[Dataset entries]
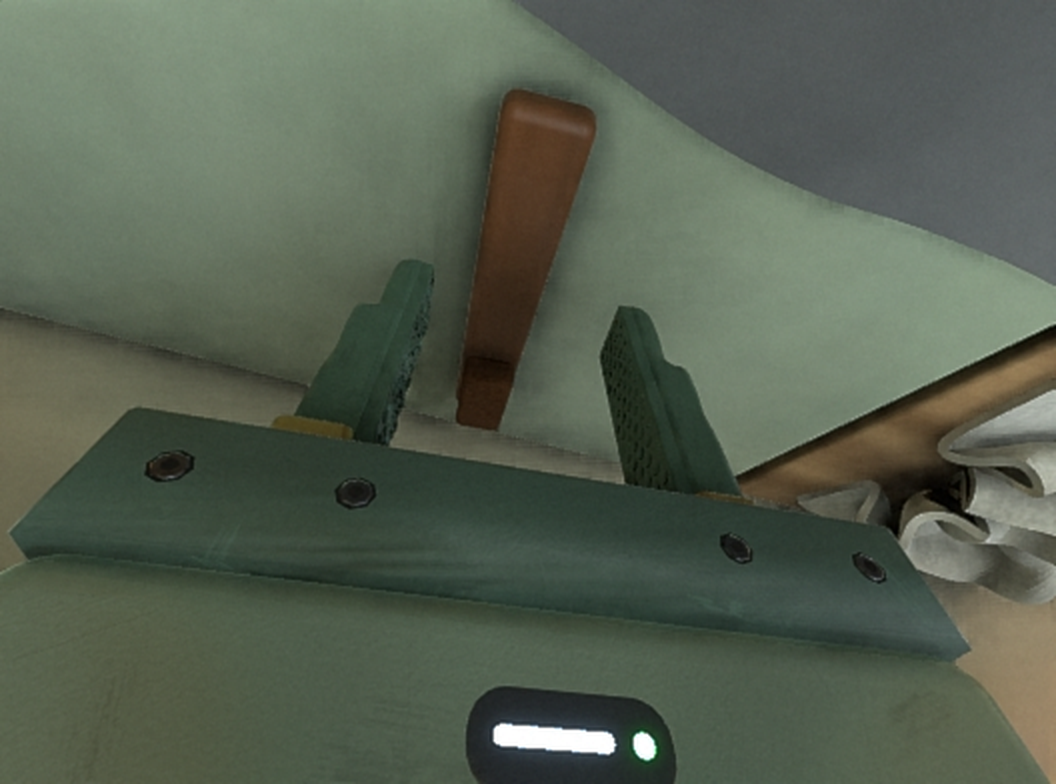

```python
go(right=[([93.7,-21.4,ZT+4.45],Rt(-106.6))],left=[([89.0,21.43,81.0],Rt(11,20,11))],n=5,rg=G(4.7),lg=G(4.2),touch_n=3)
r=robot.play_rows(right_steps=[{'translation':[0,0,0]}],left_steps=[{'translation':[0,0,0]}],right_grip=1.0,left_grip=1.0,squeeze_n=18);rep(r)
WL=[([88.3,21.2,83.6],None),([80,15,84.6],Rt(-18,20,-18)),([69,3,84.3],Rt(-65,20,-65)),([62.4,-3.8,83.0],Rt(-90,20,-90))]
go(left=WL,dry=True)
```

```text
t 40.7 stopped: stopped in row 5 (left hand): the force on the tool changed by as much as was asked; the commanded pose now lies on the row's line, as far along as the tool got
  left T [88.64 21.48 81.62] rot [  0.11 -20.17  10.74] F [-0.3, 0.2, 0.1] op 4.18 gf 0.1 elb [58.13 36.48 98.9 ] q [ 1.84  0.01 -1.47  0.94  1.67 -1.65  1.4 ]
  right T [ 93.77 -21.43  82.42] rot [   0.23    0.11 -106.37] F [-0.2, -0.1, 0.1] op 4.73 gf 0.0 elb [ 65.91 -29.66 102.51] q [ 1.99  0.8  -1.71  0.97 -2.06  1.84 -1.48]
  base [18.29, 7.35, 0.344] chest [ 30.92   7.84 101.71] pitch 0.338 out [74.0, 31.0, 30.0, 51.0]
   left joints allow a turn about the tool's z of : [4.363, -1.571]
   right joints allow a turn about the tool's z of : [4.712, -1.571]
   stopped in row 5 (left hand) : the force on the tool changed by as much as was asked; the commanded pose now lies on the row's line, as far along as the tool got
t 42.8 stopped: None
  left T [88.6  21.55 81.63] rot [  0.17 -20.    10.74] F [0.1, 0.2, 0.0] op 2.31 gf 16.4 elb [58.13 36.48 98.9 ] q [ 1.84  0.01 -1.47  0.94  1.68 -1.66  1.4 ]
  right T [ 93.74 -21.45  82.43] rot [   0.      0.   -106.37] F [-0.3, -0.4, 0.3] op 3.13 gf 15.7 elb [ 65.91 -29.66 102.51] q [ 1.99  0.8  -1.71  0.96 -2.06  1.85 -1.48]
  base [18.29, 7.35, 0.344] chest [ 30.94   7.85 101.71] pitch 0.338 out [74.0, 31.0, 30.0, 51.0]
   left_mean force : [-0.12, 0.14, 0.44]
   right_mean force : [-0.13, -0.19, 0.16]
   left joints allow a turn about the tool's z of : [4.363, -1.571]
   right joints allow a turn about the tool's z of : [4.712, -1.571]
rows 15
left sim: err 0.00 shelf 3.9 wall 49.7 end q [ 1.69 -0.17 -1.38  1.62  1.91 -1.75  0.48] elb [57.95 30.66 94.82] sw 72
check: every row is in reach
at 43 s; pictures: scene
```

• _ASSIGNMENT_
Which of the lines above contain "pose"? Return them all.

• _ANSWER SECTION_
t 40.7 stopped: stopped in row 5 (left hand): the force on the tool changed by as much as was asked; the commanded pose now lies on the row's line, as far along as the tool got
   stopped in row 5 (left hand) : the force on the tool changed by as much as was asked; the commanded pose now lies on the row's line, as far along as the tool got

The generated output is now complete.